En ce sens la DIRECTIVE D’EXÉCUTION 2012/52/UE du 20 décembre 2012 établissant des mesures visant à faciliter la reconnaissance des prescriptions médicales établies dans un autre État membre, est l’élément central pour comprendre qu’une prescription médicale émanant d’un médecin exerçant dans un pays de l’UE est légale et applicable en France.

  • Article 1er
    La présente directive établit des mesures pour l’application uniforme de l’article 11, paragraphe 1, de la directive 2011/24/UE, concernant la reconnaissance des prescriptions médicales établies dans un autre État membre.
  • Article 2
    La présente directive s’applique aux prescriptions, telles que définies à l’article 3, point k), de la directive 2011/24/UE, établies à la demande d’un patient qui entend les utiliser dans un autre État membre.

Pour rappel, Les États membres doivent transposer la directive dans leur droit national.

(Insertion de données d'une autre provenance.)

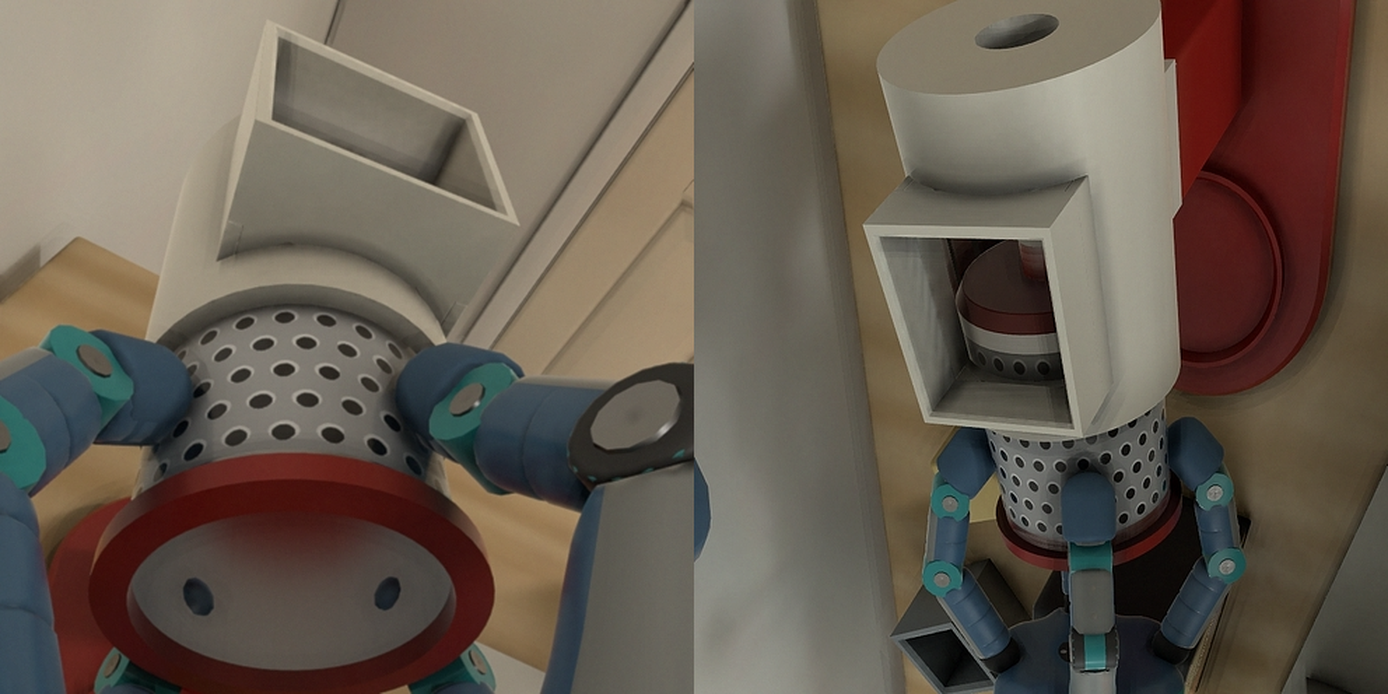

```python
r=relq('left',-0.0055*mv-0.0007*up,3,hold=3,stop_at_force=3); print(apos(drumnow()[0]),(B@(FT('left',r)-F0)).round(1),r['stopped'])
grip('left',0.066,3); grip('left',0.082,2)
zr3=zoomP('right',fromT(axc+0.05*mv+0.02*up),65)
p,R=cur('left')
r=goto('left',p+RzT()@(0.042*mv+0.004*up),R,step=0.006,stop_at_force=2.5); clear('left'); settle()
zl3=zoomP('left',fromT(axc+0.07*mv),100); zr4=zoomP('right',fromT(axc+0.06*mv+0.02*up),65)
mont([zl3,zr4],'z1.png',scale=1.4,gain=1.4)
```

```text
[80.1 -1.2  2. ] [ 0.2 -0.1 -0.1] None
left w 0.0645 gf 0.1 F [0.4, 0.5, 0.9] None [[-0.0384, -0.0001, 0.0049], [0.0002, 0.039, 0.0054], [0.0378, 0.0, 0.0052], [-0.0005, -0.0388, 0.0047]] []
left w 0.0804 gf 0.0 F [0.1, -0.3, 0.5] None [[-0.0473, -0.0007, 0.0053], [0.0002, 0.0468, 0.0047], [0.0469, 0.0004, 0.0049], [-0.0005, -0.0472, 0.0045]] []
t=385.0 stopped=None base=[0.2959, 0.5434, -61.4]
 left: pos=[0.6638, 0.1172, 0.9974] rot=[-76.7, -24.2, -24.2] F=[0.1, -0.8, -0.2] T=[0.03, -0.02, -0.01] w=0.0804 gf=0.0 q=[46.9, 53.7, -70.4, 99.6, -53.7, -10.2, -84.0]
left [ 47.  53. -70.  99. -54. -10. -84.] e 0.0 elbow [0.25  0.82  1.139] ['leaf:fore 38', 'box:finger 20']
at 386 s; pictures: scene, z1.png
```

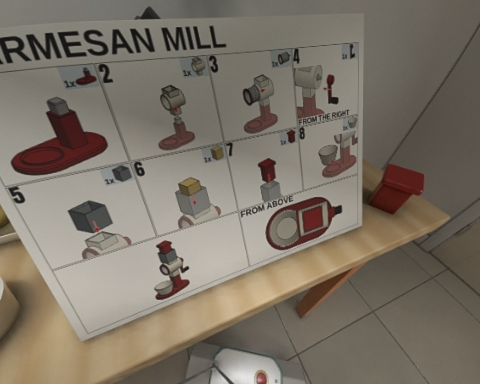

Il s’agit de rédiger ou de modifier des textes du droit national afin de permettre la réalisation de l’objectif fixé par la directive et d’abroger les textes qui pourraient être en contradiction avec cet objectif.

La non-transposition d’une directive peut faire l’objet d’une procédure de manquement devant la Cour de justice de l’Union européenne (CJUE).

Même si nous parlons d’une Loi d’exception et/ou d’urgence, elle ne s’exonère pas du droit européen.

Il n’existe donc pas de formulaire ou de format spécifique à respecter pour qu’une prescription soit valable dans un autre pays de l’UE. La prescription doit comporter un nombre minimal d’informations, telles qu’elles figurent en annexe de la directive européenne 2012/52/UE.

Dans la plupart des cas, la prescription valable dans votre pays contient déjà suffisamment d’informations pour pouvoir être utilisée dans un autre pays.

On notera enfin, qu’une prescription de soins médicaux ou de médicaments pourra, cependant, être refusée si les personnes habilitées à délivrer des dispositifs médicaux ou des médicaments en France estiment que l’intérêt du patient paraît l’exiger ou s’ils ont des doutes légitimes et justifiés quant à l’authenticité ou à l’intelligibilité de la prescription, ou à la qualité du professionnel de santé qui l’a établie.

 

3.Faire respecter le droit

Un médecin du travail qui refuserait un certificat médical de contre-indication à la vaccination sur seul motif qu’elle n’émane pas d’un praticien exerçant en France doit donc être immédiatement signalé à l’employeur, à l’ARS voir même à son ordre.

Comme indiqué précédemment, le refus d’une prescription est limité et encadré.  

Par ailleurs, si l’employeur s’évertue, malgré vos remontées écrites (toujours en A/R), à vous suspendre pour un manquement au respect de l’obligation vaccinale tel qu’indiquée dans la loi, un référé ne manquera pas de le ramener dans le droit chemin.

 

Si tel est le cas, il sera important, voir judicieux, de se faire assister d’un avocat, qui pourra vous aider dans les démarches, courriers et surtout vous assister le cas échéant.

Pensez aussi à activer votre assistance juridique si vous en disposez.